Revisitando alguns arquivos agora a tarde, quatro bons amigos vieram pelas imagens, nas boas lembranças do Assentamento rural do Pioneiro.


IRMÃ CONSOLATA: Todos os dias pela boca da noite, era comum o motorista do carro da paróquia buscar a linda freira que hoje está no ceu e depois nós íamos tirar xerox de textos e interagir com os bons alunos do Pioneiro, com idade entre 10 e 90 anos.

NUTO: Também descansando no ceu, que mesmo com mãos trêmulas, participava ativamente das aulas, assim como todos os presentes que brincavam até às 22 horas de aprendizagem e sendo bons atores de teatro, quando encenavam Morte e Vida Severina e iam para a Igreja ou nalgumas cidades, fazendo apresentações. Pobre de seu Zé Zaroio que falei assim na igreja: quando eu acenar com o braço, o senhor pode baixar as mãos. E não foi que esqueci e ao final da missa, lá estava seu Zé Zaroio olhando para mim com as mãos pra cima e pra baixo.
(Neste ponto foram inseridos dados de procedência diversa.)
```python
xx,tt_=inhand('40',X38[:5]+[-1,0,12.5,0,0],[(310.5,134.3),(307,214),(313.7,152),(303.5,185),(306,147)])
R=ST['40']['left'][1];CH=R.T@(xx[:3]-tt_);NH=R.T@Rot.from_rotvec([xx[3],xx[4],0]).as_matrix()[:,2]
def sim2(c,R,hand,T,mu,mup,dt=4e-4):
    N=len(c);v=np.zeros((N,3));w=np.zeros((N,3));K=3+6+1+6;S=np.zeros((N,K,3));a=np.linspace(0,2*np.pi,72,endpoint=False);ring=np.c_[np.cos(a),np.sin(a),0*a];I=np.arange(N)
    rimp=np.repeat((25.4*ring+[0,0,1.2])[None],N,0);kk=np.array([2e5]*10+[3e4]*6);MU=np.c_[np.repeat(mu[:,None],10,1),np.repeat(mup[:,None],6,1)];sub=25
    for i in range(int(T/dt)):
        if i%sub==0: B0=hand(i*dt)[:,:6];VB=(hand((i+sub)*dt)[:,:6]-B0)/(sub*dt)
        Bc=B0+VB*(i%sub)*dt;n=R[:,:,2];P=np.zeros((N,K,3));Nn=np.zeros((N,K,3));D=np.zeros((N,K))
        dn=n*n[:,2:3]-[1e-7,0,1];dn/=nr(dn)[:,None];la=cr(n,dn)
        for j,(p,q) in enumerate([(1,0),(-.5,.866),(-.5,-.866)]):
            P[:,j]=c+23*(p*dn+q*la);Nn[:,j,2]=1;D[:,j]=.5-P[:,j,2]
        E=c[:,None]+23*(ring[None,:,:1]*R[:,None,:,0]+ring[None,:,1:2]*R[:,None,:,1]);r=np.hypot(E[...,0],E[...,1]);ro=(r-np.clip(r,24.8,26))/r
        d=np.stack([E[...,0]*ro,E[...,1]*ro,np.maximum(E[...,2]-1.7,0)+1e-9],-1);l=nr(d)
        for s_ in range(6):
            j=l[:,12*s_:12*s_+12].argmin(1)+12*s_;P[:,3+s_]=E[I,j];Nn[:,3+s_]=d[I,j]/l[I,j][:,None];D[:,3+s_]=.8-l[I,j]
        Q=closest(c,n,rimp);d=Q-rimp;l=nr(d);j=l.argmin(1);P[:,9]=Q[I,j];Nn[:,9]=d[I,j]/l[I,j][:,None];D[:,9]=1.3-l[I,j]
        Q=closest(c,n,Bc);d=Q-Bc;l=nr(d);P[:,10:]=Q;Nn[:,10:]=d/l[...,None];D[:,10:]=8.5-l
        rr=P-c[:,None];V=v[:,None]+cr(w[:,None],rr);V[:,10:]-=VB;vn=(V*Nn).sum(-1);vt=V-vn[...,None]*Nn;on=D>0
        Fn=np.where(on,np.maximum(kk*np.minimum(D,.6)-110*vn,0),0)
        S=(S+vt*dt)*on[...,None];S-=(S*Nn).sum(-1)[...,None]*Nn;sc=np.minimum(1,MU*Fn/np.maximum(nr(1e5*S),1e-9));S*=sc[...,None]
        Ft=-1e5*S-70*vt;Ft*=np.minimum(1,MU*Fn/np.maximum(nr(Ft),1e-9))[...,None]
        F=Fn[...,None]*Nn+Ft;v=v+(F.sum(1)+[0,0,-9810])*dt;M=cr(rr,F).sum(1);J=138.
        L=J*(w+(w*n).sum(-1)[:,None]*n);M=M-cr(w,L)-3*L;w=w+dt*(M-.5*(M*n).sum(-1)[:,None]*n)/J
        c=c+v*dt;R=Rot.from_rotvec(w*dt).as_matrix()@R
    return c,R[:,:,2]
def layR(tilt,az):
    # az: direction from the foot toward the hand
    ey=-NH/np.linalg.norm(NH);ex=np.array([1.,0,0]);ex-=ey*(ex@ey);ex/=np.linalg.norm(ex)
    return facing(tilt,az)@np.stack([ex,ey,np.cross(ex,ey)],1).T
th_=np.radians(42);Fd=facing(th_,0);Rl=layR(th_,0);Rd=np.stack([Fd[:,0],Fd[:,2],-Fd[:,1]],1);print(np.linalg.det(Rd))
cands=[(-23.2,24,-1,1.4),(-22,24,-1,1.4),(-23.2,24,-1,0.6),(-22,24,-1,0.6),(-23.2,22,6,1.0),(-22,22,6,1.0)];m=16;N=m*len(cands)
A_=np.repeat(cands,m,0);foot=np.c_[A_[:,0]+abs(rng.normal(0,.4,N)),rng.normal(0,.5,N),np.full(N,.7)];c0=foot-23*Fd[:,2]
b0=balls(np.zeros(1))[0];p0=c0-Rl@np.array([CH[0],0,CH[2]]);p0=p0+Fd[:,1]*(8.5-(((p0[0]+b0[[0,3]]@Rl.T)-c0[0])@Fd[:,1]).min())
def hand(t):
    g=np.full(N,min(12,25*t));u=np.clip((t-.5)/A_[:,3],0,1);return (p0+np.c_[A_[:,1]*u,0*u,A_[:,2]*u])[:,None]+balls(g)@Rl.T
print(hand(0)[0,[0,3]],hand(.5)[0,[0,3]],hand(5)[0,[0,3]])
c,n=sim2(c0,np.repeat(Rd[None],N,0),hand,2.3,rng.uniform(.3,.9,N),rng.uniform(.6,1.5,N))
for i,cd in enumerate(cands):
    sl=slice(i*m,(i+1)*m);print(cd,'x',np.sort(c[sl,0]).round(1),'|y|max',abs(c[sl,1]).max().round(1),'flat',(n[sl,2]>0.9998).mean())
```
DONA BENIGNA: E que coisa linda de se brincar. Eu dizia: Diga Árvore. Ela respondia: avre. Não dona benigna: á.r.v.o.r.e. Ela: avre. E não tinha jeito mesmo e o errado estava no meu jeito, querendo malinar na linguística da mentalidade dos tempos. Mas, numa reportagem, a mesma falara que lá era tudo parecendo bicho mesmo sem alegria e, as aulas deram felicidades ao local. Lembrei de Fabiano de Vidas Secas: Fabiano! Você é um homem.

O PIONEIRO: Inicialmente eu e Irmã Consolata e depois, minhas irmãs, a esposa e cunhada que de igual maneira, pelo crescimento da turma, aliaram-se a esta empreitada e continuaram nesta linda jornada pedagógica. E deu certo. O gerente do banco satisfeito e todos alegres por não precisarem mais colocar o dedão no lugar da assinatura de documentos.

Sem falar de meus alunos que muitas vezes dormiram no assentamento, (inicialmente precisando de notas, é claro, rs), fazendo coisas fora do normal deles, como, arrancar aipim pelas quatro da manhã, tomar café de pilão e passar milho no moinho. Alguns levavam às escondidas, biscoitos achocolatados, mas, descobertos, os biscoitos tinham destino certo: alimento para as galinhas e outras aves. Muitas eu soube pelos amigos do assentamento, que morreram de diabetes, dado o alto teor de açúcar, mas, aí, é uma outra história.